Greg Flynn breaks down why he’s long-term bullish on Australia after announcing a 200-unit Wendy’s master franchise agreement this week (to go along with June’s 260-unit Pizza Hut Australia acquisition).
The best restaurants at EPCOT, as ranked by Business Insider. (Space Bartender, a “Black Hole Fashioned," please.)
And finally -
During a recent late-night search for #content, I accidently hit my LG remote’s ‘up’ button and stumbled on the world of LG Channels. I remained in this strange land for several hours.
Reader, I can only describe the LG Channels as something like a fever dream - 300-plus destinations of content so niche, they sound like satire.
“What’s next in this world, a channel that’s just old episodes of Fear Factor?” (It’s real.)

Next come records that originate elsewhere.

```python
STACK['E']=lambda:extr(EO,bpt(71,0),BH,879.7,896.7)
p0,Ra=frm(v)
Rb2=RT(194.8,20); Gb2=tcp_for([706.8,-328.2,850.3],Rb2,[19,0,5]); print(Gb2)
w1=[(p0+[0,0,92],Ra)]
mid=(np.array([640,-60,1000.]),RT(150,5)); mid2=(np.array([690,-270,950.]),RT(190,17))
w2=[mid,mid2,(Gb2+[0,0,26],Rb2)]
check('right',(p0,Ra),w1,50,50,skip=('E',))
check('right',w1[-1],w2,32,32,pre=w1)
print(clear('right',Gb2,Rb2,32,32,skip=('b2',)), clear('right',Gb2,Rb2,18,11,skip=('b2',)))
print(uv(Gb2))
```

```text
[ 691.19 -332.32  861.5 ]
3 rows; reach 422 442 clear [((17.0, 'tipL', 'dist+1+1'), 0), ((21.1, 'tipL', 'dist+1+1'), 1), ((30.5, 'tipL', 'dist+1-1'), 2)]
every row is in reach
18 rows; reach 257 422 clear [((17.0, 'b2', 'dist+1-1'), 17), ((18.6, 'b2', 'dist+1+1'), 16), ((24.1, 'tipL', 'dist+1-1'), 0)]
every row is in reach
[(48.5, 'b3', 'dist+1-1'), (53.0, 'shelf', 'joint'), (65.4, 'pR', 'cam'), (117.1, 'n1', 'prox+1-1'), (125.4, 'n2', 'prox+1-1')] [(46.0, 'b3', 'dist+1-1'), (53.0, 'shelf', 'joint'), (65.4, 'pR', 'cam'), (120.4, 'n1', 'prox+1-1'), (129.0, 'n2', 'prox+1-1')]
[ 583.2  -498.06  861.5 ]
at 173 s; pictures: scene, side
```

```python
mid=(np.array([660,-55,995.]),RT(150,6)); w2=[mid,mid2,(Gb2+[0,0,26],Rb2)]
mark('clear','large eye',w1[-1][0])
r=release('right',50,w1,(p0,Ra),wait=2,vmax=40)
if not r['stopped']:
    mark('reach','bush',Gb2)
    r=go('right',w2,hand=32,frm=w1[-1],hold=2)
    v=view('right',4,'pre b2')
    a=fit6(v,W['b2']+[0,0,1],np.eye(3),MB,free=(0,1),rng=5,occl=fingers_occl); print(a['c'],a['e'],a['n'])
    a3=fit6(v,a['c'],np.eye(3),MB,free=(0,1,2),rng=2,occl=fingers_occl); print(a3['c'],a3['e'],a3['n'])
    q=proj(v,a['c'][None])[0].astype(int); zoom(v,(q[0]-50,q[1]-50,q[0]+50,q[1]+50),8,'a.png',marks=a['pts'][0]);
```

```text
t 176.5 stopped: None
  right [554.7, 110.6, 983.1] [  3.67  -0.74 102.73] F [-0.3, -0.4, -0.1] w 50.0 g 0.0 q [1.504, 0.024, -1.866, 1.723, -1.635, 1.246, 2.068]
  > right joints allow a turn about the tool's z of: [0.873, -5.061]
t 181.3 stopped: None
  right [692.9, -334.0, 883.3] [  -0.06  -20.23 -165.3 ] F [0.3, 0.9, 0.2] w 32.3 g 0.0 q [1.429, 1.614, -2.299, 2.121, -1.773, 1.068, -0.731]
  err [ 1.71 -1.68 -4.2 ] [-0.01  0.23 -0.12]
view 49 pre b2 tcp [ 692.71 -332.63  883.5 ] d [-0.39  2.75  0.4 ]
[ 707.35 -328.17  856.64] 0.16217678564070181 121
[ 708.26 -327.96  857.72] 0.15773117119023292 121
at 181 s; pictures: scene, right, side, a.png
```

“Oh, how about one that’s just people falling down?” (Also real.)
“That’s where TV is going - a channel that’s just people playing billiards all day.” (Yes.)
Anyway, I ended my journey with Majordomo TV - one of the newer additions to David Chang’s growing multimedia empire. Playing was The Dave Chang Cooking Show.
The show is true to its title - two hours of Chang cooking a meal for one or two guests. Crucially, it’s not edited for time, and there are no cutaways. Chang just… cooks a meal, armed only with the ingredients on hand and some info on his guests’ dining preferences. You see him screw up, improvise, get into and out of the weeds. It’s unexpectedly enthralling.
Arguably the most interesting part of the episode I watched occurred before the guests arrived. Chang began cooking, and as he focused on his work, relatively long stretches of time went by in which he didn’t say anything at all. Occasionally, he’d ask someone off-camera when the guests were coming, and he’d receive an indecipherable answer. The whole thing took on a Waiting for Godot quality. Were there guests? Were they actually coming? Was I asleep?
It turns out that watching an expert quietly ply his craft makes for hypnotic television. And it’s soothing bedtime TV. After the meal was plated, I slept like a baby.
TRIVIA ANSWER: Burger Chef
EXTRA BONUS CONTENT REC: Flameout is a pretty fascinating read about Burger Chef’s rise and fall. It had 1,200 units in 1972!